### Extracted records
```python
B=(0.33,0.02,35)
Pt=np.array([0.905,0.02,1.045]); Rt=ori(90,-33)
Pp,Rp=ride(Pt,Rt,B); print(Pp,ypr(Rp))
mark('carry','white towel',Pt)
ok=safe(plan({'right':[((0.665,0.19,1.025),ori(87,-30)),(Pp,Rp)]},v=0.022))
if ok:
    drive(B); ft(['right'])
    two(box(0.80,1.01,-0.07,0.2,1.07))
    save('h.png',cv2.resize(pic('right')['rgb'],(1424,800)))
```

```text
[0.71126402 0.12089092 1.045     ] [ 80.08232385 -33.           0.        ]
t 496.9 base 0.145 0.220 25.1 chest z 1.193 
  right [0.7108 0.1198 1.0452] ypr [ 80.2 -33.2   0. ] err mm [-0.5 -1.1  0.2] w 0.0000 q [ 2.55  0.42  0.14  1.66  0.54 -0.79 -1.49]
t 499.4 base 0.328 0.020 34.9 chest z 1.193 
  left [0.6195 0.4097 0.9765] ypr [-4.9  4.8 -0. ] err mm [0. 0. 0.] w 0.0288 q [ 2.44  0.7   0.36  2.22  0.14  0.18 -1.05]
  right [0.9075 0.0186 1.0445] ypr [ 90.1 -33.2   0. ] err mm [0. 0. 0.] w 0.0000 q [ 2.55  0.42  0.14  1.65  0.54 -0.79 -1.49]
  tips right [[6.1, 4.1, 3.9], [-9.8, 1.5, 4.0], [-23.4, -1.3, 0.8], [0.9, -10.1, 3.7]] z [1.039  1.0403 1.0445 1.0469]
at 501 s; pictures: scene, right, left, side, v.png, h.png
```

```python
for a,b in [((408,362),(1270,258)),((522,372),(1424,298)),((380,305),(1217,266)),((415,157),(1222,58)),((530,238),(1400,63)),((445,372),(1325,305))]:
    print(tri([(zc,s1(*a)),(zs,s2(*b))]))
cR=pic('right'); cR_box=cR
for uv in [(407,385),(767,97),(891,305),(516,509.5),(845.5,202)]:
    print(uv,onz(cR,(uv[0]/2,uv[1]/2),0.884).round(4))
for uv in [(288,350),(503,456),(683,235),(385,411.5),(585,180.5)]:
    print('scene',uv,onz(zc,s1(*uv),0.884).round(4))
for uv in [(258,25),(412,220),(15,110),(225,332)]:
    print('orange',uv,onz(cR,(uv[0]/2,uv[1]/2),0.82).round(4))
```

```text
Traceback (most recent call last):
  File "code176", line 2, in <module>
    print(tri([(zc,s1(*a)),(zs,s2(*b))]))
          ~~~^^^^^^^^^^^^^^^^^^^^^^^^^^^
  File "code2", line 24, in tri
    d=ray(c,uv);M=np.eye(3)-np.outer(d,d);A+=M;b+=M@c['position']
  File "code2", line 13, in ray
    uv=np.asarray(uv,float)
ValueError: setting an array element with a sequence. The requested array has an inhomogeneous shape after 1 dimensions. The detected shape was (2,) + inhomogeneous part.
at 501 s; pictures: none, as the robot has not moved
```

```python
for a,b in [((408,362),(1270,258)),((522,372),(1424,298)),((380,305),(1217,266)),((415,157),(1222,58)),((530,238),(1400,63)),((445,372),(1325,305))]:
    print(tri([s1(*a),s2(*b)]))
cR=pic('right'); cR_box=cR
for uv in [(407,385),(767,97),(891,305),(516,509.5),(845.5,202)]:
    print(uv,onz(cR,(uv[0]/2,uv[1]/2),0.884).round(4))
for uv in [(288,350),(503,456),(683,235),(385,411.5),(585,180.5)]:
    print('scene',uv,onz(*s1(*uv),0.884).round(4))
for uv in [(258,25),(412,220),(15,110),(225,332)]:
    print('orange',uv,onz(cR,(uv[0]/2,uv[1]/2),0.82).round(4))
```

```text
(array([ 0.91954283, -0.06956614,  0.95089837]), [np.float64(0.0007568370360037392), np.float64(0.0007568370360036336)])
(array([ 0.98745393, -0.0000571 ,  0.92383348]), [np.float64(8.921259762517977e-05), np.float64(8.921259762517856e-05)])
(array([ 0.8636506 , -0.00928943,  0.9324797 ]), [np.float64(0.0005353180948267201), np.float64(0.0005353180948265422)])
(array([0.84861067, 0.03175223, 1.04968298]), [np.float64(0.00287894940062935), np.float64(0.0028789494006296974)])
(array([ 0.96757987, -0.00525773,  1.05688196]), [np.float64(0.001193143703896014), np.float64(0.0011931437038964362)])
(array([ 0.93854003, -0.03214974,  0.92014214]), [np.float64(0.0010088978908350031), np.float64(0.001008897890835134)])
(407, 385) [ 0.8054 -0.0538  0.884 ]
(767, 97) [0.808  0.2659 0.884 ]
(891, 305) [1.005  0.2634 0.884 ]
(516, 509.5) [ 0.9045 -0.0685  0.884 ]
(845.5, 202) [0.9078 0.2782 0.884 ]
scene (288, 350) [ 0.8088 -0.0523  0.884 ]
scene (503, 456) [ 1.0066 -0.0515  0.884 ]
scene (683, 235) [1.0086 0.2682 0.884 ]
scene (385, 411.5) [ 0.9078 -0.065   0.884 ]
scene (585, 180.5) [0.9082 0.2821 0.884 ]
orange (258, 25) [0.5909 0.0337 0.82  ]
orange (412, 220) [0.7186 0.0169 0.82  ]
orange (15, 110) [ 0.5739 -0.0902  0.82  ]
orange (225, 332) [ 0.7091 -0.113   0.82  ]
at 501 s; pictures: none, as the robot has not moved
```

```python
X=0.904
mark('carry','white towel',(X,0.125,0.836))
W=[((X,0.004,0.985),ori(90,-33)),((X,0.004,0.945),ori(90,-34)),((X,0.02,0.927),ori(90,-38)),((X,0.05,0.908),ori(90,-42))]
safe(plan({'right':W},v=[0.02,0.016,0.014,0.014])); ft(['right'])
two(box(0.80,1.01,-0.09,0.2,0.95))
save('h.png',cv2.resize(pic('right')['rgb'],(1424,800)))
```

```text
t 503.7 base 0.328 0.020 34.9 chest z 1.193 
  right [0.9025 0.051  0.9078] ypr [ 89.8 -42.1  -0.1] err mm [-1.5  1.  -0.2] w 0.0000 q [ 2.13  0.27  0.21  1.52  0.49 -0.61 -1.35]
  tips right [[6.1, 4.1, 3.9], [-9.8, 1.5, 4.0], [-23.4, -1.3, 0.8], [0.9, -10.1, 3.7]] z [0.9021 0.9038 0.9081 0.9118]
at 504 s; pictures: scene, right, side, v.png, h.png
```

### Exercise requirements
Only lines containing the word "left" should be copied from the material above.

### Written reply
  left [0.6195 0.4097 0.9765] ypr [-4.9  4.8 -0. ] err mm [0. 0. 0.] w 0.0288 q [ 2.44  0.7   0.36  2.22  0.14  0.18 -1.05]
at 501 s; pictures: scene, right, left, side, v.png, h.png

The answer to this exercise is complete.